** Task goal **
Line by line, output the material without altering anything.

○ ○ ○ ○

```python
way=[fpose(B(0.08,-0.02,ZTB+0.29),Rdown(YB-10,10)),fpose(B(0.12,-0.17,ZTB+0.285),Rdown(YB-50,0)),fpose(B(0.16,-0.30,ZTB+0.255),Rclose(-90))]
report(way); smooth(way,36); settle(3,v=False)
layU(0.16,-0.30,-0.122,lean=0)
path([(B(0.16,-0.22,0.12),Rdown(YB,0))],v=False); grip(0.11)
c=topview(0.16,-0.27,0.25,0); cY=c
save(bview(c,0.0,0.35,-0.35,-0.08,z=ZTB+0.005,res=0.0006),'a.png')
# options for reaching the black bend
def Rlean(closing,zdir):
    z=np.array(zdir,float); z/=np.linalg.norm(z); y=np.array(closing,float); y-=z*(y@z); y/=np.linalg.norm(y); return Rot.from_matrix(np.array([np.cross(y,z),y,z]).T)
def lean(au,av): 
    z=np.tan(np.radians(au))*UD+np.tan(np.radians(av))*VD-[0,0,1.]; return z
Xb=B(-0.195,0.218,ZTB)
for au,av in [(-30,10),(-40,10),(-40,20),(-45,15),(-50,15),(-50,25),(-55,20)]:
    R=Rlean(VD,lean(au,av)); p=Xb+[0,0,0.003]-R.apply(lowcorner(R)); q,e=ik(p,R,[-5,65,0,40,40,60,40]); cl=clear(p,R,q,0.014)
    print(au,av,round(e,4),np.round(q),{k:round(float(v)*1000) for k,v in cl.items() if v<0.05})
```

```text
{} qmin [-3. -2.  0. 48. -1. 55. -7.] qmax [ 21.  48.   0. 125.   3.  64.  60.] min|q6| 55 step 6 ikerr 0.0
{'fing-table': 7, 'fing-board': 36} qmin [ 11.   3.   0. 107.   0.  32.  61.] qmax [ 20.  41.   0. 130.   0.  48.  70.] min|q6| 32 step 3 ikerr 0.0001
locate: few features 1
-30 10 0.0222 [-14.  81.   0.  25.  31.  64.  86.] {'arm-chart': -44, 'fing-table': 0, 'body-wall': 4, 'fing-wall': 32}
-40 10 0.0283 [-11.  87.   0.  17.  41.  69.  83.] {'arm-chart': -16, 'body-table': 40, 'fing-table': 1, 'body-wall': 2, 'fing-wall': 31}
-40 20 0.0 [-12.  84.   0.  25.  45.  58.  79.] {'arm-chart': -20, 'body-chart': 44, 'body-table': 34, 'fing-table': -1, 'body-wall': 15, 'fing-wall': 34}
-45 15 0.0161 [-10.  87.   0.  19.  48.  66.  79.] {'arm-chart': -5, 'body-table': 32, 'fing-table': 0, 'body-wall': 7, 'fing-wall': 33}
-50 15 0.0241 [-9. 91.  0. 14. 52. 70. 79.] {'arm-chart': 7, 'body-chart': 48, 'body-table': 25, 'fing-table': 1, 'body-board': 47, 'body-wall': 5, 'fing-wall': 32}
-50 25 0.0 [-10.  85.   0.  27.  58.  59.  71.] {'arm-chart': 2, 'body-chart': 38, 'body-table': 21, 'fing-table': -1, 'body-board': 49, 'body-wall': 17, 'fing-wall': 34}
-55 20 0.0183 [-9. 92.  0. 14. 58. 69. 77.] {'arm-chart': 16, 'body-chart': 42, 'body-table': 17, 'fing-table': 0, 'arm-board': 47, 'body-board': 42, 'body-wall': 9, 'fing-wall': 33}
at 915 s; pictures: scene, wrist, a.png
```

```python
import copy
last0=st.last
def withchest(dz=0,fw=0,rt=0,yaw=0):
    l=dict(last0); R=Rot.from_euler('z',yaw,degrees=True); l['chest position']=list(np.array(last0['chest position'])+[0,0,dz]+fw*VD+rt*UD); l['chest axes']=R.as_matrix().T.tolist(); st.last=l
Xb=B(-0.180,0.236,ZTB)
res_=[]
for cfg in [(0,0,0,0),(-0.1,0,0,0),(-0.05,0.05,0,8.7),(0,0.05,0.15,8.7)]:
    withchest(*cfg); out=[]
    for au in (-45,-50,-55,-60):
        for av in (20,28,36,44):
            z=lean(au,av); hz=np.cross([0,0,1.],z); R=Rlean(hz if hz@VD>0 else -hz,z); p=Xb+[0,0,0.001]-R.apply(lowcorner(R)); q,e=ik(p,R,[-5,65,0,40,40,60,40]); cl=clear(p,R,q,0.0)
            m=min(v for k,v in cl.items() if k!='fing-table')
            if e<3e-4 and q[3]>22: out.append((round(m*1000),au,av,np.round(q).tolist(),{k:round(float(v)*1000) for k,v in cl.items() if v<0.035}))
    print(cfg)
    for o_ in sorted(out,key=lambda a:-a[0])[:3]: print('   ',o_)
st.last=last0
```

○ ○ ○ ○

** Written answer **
```python
way=[fpose(B(0.08,-0.02,ZTB+0.29),Rdown(YB-10,10)),fpose(B(0.12,-0.17,ZTB+0.285),Rdown(YB-50,0)),fpose(B(0.16,-0.30,ZTB+0.255),Rclose(-90))]
report(way); smooth(way,36); settle(3,v=False)
layU(0.16,-0.30,-0.122,lean=0)
path([(B(0.16,-0.22,0.12),Rdown(YB,0))],v=False); grip(0.11)
c=topview(0.16,-0.27,0.25,0); cY=c
save(bview(c,0.0,0.35,-0.35,-0.08,z=ZTB+0.005,res=0.0006),'a.png')
# options for reaching the black bend
def Rlean(closing,zdir):
    z=np.array(zdir,float); z/=np.linalg.norm(z); y=np.array(closing,float); y-=z*(y@z); y/=np.linalg.norm(y); return Rot.from_matrix(np.array([np.cross(y,z),y,z]).T)
def lean(au,av): 
    z=np.tan(np.radians(au))*UD+np.tan(np.radians(av))*VD-[0,0,1.]; return z
Xb=B(-0.195,0.218,ZTB)
for au,av in [(-30,10),(-40,10),(-40,20),(-45,15),(-50,15),(-50,25),(-55,20)]:
    R=Rlean(VD,lean(au,av)); p=Xb+[0,0,0.003]-R.apply(lowcorner(R)); q,e=ik(p,R,[-5,65,0,40,40,60,40]); cl=clear(p,R,q,0.014)
    print(au,av,round(e,4),np.round(q),{k:round(float(v)*1000) for k,v in cl.items() if v<0.05})
```

```text
{} qmin [-3. -2.  0. 48. -1. 55. -7.] qmax [ 21.  48.   0. 125.   3.  64.  60.] min|q6| 55 step 6 ikerr 0.0
{'fing-table': 7, 'fing-board': 36} qmin [ 11.   3.   0. 107.   0.  32.  61.] qmax [ 20.  41.   0. 130.   0.  48.  70.] min|q6| 32 step 3 ikerr 0.0001
locate: few features 1
-30 10 0.0222 [-14.  81.   0.  25.  31.  64.  86.] {'arm-chart': -44, 'fing-table': 0, 'body-wall': 4, 'fing-wall': 32}
-40 10 0.0283 [-11.  87.   0.  17.  41.  69.  83.] {'arm-chart': -16, 'body-table': 40, 'fing-table': 1, 'body-wall': 2, 'fing-wall': 31}
-40 20 0.0 [-12.  84.   0.  25.  45.  58.  79.] {'arm-chart': -20, 'body-chart': 44, 'body-table': 34, 'fing-table': -1, 'body-wall': 15, 'fing-wall': 34}
-45 15 0.0161 [-10.  87.   0.  19.  48.  66.  79.] {'arm-chart': -5, 'body-table': 32, 'fing-table': 0, 'body-wall': 7, 'fing-wall': 33}
-50 15 0.0241 [-9. 91.  0. 14. 52. 70. 79.] {'arm-chart': 7, 'body-chart': 48, 'body-table': 25, 'fing-table': 1, 'body-board': 47, 'body-wall': 5, 'fing-wall': 32}
-50 25 0.0 [-10.  85.   0.  27.  58.  59.  71.] {'arm-chart': 2, 'body-chart': 38, 'body-table': 21, 'fing-table': -1, 'body-board': 49, 'body-wall': 17, 'fing-wall': 34}
-55 20 0.0183 [-9. 92.  0. 14. 58. 69. 77.] {'arm-chart': 16, 'body-chart': 42, 'body-table': 17, 'fing-table': 0, 'arm-board': 47, 'body-board': 42, 'body-wall': 9, 'fing-wall': 33}
at 915 s; pictures: scene, wrist, a.png
```

```python
import copy
last0=st.last
def withchest(dz=0,fw=0,rt=0,yaw=0):
    l=dict(last0); R=Rot.from_euler('z',yaw,degrees=True); l['chest position']=list(np.array(last0['chest position'])+[0,0,dz]+fw*VD+rt*UD); l['chest axes']=R.as_matrix().T.tolist(); st.last=l
Xb=B(-0.180,0.236,ZTB)
res_=[]
for cfg in [(0,0,0,0),(-0.1,0,0,0),(-0.05,0.05,0,8.7),(0,0.05,0.15,8.7)]:
    withchest(*cfg); out=[]
    for au in (-45,-50,-55,-60):
        for av in (20,28,36,44):
            z=lean(au,av); hz=np.cross([0,0,1.],z); R=Rlean(hz if hz@VD>0 else -hz,z); p=Xb+[0,0,0.001]-R.apply(lowcorner(R)); q,e=ik(p,R,[-5,65,0,40,40,60,40]); cl=clear(p,R,q,0.0)
            m=min(v for k,v in cl.items() if k!='fing-table')
            if e<3e-4 and q[3]>22: out.append((round(m*1000),au,av,np.round(q).tolist(),{k:round(float(v)*1000) for k,v in cl.items() if v<0.035}))
    print(cfg)
    for o_ in sorted(out,key=lambda a:-a[0])[:3]: print('   ',o_)
st.last=last0
```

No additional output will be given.